Every year as we get older we tend to shy away from birthdays, acting as though they are less important than our more youthful days. I don’t believe this to be true, as I believe that they become more important now that we have the wisdom to prioritize how to spend our time and appreciate the people around us. As I approach my next birthday (March 25), I found myself wondering what I wanted for my gift. Despite getting older, I am still big into birthdays, and any celebration for that matter. The last year of my life was a good one, but it is life and it treated me to some ups and downs. My husband had lost his job, and I had gotten an exciting new opportunity to rejoin the HCA family. Truthfully, I wanted a money tree and the gift of stability. One of those is impossible, but I have yet to find out which one exactly.
However, one thing was fully in my control: my personal habits. First off, I know the gyms have died down from the New Year’s resolution makers- but I wasn’t wanting to lose weight necessarily, or “tone up” per recommendations of Jillian Michaels. I simply wanted to respect myself more and to give myself the gift of health (mental and physical). Whether that meant stopping when I was full, NOT having that extra glass of wine, going for a walk, taking better care of my skin, or just knowing when not to spin my wheels on things that I couldn’t control in order to save myself the mental strife. After all, I am stuck with myself for quite a while.
Therefore, I have decided to “gift” myself the gift of a better lifestyle. Since this decision, I truly believe that I have made myself more positive to be around for others. I have stopped working promptly at 5 PM so that I could make chicken noodle soup for my sick husband, I went on a run (yes, only one- but I am not going to beat myself up over it), I have spent less money in the wine aisle, I have gotten multiple compliments on my skin, and the best one of all- my hair seems to be growing back after the holiday stress took its toll.
The blessing and the curse of this so-called gift is that I am the only one that can get it, or take it away. We are in the era of “who can do it all,” but I just want to know why we have to? Why put that pressure on myself when I can enjoy the things that I want to do? Less is more, right? I think specifically in the healthcare industry, there is a constant need to be “on” all the time- this in itself is doing it all!
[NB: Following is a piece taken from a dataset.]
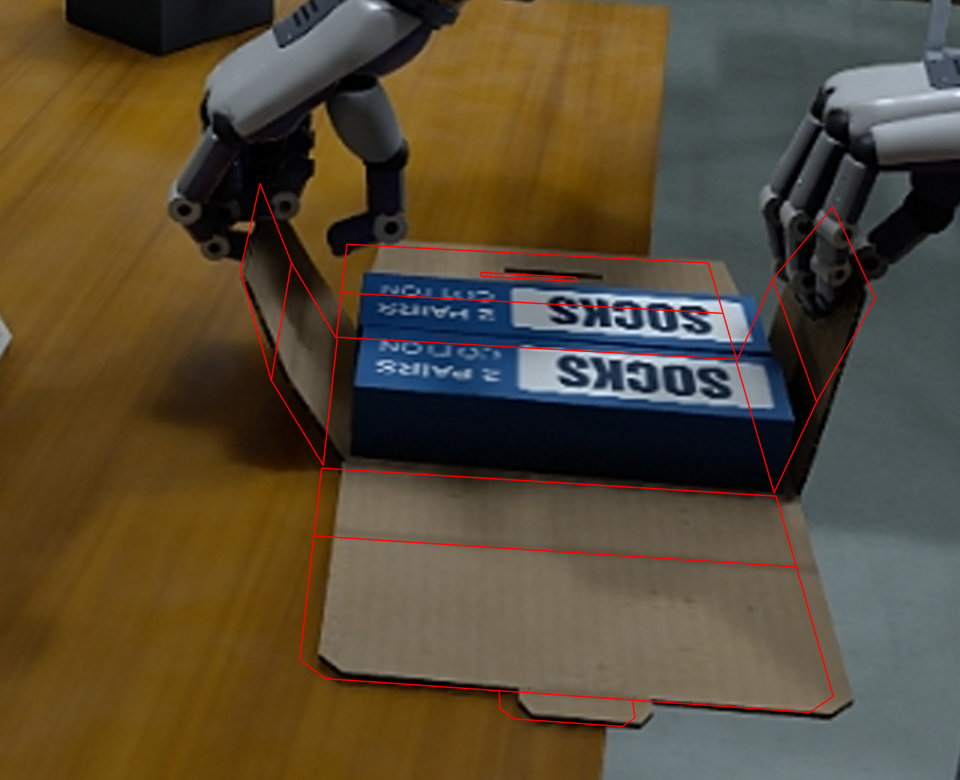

My challenge to you, is to respect your body and mind more- give yourself a break from the things that we can’t control and give yourself the time to do what makes you your best self. What this means to me, may mean something very different to someone else, but that is just fine! We make hundreds of decisions each day, and most affect ourselves directly. Take a few moments and think how those decisions could be altered to give the same benefit, but to respect yourself more. I think you’ll be surprised how easily this will change the coming year, and the ones to follow.